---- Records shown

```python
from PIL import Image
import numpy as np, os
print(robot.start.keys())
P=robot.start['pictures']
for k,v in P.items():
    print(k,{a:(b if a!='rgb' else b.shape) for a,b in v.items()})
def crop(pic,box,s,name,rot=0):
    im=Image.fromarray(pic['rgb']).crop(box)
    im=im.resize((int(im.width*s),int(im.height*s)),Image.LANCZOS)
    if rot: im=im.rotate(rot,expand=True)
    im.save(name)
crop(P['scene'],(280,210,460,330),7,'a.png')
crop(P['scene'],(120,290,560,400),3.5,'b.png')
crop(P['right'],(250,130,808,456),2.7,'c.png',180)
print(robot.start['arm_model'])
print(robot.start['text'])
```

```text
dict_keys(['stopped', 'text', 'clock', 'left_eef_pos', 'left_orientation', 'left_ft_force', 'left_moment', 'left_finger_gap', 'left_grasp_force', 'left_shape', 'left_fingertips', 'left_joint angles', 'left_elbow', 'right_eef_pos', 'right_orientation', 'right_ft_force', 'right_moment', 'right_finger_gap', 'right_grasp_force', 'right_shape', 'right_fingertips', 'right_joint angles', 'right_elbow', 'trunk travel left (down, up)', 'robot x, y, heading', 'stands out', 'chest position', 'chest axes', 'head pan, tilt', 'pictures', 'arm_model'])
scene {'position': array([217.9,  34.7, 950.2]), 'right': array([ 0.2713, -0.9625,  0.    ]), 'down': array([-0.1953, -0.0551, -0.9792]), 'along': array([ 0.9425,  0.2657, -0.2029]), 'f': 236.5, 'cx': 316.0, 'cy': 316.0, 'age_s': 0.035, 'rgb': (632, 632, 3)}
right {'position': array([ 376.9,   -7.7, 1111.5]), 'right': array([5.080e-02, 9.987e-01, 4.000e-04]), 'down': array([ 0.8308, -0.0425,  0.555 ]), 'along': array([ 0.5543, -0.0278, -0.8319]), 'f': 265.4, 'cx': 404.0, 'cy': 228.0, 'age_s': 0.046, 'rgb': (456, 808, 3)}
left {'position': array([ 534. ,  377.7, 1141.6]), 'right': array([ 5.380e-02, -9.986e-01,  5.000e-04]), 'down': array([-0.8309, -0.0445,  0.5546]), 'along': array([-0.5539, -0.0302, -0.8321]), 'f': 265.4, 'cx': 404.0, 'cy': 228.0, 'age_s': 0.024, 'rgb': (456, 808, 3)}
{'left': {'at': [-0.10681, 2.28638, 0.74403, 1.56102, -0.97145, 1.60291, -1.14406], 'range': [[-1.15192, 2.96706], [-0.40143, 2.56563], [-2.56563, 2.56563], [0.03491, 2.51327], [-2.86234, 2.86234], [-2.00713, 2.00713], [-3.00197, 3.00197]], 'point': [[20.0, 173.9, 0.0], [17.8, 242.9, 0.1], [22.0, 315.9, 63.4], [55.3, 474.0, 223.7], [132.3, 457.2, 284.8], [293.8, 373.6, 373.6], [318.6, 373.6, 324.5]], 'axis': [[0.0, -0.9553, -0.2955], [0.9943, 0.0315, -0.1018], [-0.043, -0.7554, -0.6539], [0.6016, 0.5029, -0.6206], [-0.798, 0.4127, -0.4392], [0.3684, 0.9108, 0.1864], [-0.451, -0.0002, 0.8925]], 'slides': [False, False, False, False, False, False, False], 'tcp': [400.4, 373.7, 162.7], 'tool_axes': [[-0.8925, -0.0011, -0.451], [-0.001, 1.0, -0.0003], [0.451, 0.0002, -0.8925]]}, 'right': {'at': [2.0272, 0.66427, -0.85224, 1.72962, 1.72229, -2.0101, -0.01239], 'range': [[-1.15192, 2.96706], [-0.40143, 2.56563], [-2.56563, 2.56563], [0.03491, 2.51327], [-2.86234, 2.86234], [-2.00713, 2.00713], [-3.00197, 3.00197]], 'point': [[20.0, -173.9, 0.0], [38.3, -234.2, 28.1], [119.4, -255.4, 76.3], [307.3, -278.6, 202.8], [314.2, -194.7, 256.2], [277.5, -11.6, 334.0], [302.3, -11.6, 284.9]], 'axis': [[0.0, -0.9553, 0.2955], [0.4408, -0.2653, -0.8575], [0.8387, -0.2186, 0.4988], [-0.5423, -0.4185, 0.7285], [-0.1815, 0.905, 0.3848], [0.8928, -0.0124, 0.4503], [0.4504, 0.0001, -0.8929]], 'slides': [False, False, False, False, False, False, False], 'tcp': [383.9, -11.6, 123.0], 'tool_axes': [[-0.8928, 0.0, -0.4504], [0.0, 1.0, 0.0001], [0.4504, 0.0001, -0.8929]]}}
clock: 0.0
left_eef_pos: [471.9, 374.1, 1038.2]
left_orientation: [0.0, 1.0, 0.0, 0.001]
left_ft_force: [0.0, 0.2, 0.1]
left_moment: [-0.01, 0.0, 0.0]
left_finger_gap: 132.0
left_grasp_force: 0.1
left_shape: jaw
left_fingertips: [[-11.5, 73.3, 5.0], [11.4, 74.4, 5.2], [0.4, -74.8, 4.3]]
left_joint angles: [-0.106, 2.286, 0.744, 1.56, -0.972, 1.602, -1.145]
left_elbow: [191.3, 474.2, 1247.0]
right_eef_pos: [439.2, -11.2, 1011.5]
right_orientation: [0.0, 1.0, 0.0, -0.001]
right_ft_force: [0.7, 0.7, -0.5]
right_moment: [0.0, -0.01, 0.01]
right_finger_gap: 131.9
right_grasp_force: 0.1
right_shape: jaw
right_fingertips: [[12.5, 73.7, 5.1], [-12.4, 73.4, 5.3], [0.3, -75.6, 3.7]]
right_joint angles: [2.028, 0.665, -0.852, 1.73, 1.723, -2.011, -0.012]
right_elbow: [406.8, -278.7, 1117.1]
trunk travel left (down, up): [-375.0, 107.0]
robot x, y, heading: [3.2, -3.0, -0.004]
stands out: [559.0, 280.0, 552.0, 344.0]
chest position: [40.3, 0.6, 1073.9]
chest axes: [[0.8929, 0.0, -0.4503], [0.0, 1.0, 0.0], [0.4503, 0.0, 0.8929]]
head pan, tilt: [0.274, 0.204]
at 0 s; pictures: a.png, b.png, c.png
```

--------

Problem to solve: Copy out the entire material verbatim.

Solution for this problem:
```python
from PIL import Image
import numpy as np, os
print(robot.start.keys())
P=robot.start['pictures']
for k,v in P.items():
    print(k,{a:(b if a!='rgb' else b.shape) for a,b in v.items()})
def crop(pic,box,s,name,rot=0):
    im=Image.fromarray(pic['rgb']).crop(box)
    im=im.resize((int(im.width*s),int(im.height*s)),Image.LANCZOS)
    if rot: im=im.rotate(rot,expand=True)
    im.save(name)
crop(P['scene'],(280,210,460,330),7,'a.png')
crop(P['scene'],(120,290,560,400),3.5,'b.png')
crop(P['right'],(250,130,808,456),2.7,'c.png',180)
print(robot.start['arm_model'])
print(robot.start['text'])
```

```text
dict_keys(['stopped', 'text', 'clock', 'left_eef_pos', 'left_orientation', 'left_ft_force', 'left_moment', 'left_finger_gap', 'left_grasp_force', 'left_shape', 'left_fingertips', 'left_joint angles', 'left_elbow', 'right_eef_pos', 'right_orientation', 'right_ft_force', 'right_moment', 'right_finger_gap', 'right_grasp_force', 'right_shape', 'right_fingertips', 'right_joint angles', 'right_elbow', 'trunk travel left (down, up)', 'robot x, y, heading', 'stands out', 'chest position', 'chest axes', 'head pan, tilt', 'pictures', 'arm_model'])
scene {'position': array([217.9,  34.7, 950.2]), 'right': array([ 0.2713, -0.9625,  0.    ]), 'down': array([-0.1953, -0.0551, -0.9792]), 'along': array([ 0.9425,  0.2657, -0.2029]), 'f': 236.5, 'cx': 316.0, 'cy': 316.0, 'age_s': 0.035, 'rgb': (632, 632, 3)}
right {'position': array([ 376.9,   -7.7, 1111.5]), 'right': array([5.080e-02, 9.987e-01, 4.000e-04]), 'down': array([ 0.8308, -0.0425,  0.555 ]), 'along': array([ 0.5543, -0.0278, -0.8319]), 'f': 265.4, 'cx': 404.0, 'cy': 228.0, 'age_s': 0.046, 'rgb': (456, 808, 3)}
left {'position': array([ 534. ,  377.7, 1141.6]), 'right': array([ 5.380e-02, -9.986e-01,  5.000e-04]), 'down': array([-0.8309, -0.0445,  0.5546]), 'along': array([-0.5539, -0.0302, -0.8321]), 'f': 265.4, 'cx': 404.0, 'cy': 228.0, 'age_s': 0.024, 'rgb': (456, 808, 3)}
{'left': {'at': [-0.10681, 2.28638, 0.74403, 1.56102, -0.97145, 1.60291, -1.14406], 'range': [[-1.15192, 2.96706], [-0.40143, 2.56563], [-2.56563, 2.56563], [0.03491, 2.51327], [-2.86234, 2.86234], [-2.00713, 2.00713], [-3.00197, 3.00197]], 'point': [[20.0, 173.9, 0.0], [17.8, 242.9, 0.1], [22.0, 315.9, 63.4], [55.3, 474.0, 223.7], [132.3, 457.2, 284.8], [293.8, 373.6, 373.6], [318.6, 373.6, 324.5]], 'axis': [[0.0, -0.9553, -0.2955], [0.9943, 0.0315, -0.1018], [-0.043, -0.7554, -0.6539], [0.6016, 0.5029, -0.6206], [-0.798, 0.4127, -0.4392], [0.3684, 0.9108, 0.1864], [-0.451, -0.0002, 0.8925]], 'slides': [False, False, False, False, False, False, False], 'tcp': [400.4, 373.7, 162.7], 'tool_axes': [[-0.8925, -0.0011, -0.451], [-0.001, 1.0, -0.0003], [0.451, 0.0002, -0.8925]]}, 'right': {'at': [2.0272, 0.66427, -0.85224, 1.72962, 1.72229, -2.0101, -0.01239], 'range': [[-1.15192, 2.96706], [-0.40143, 2.56563], [-2.56563, 2.56563], [0.03491, 2.51327], [-2.86234, 2.86234], [-2.00713, 2.00713], [-3.00197, 3.00197]], 'point': [[20.0, -173.9, 0.0], [38.3, -234.2, 28.1], [119.4, -255.4, 76.3], [307.3, -278.6, 202.8], [314.2, -194.7, 256.2], [277.5, -11.6, 334.0], [302.3, -11.6, 284.9]], 'axis': [[0.0, -0.9553, 0.2955], [0.4408, -0.2653, -0.8575], [0.8387, -0.2186, 0.4988], [-0.5423, -0.4185, 0.7285], [-0.1815, 0.905, 0.3848], [0.8928, -0.0124, 0.4503], [0.4504, 0.0001, -0.8929]], 'slides': [False, False, False, False, False, False, False], 'tcp': [383.9, -11.6, 123.0], 'tool_axes': [[-0.8928, 0.0, -0.4504], [0.0, 1.0, 0.0001], [0.4504, 0.0001, -0.8929]]}}
clock: 0.0
left_eef_pos: [471.9, 374.1, 1038.2]
left_orientation: [0.0, 1.0, 0.0, 0.001]
left_ft_force: [0.0, 0.2, 0.1]
left_moment: [-0.01, 0.0, 0.0]
left_finger_gap: 132.0
left_grasp_force: 0.1
left_shape: jaw
left_fingertips: [[-11.5, 73.3, 5.0], [11.4, 74.4, 5.2], [0.4, -74.8, 4.3]]
left_joint angles: [-0.106, 2.286, 0.744, 1.56, -0.972, 1.602, -1.145]
left_elbow: [191.3, 474.2, 1247.0]
right_eef_pos: [439.2, -11.2, 1011.5]
right_orientation: [0.0, 1.0, 0.0, -0.001]
right_ft_force: [0.7, 0.7, -0.5]
right_moment: [0.0, -0.01, 0.01]
right_finger_gap: 131.9
right_grasp_force: 0.1
right_shape: jaw
right_fingertips: [[12.5, 73.7, 5.1], [-12.4, 73.4, 5.3], [0.3, -75.6, 3.7]]
right_joint angles: [2.028, 0.665, -0.852, 1.73, 1.723, -2.011, -0.012]
right_elbow: [406.8, -278.7, 1117.1]
trunk travel left (down, up): [-375.0, 107.0]
robot x, y, heading: [3.2, -3.0, -0.004]
stands out: [559.0, 280.0, 552.0, 344.0]
chest position: [40.3, 0.6, 1073.9]
chest axes: [[0.8929, 0.0, -0.4503], [0.0, 1.0, 0.0], [0.4503, 0.0, 0.8929]]
head pan, tilt: [0.274, 0.204]
at 0 s; pictures: a.png, b.png, c.png
```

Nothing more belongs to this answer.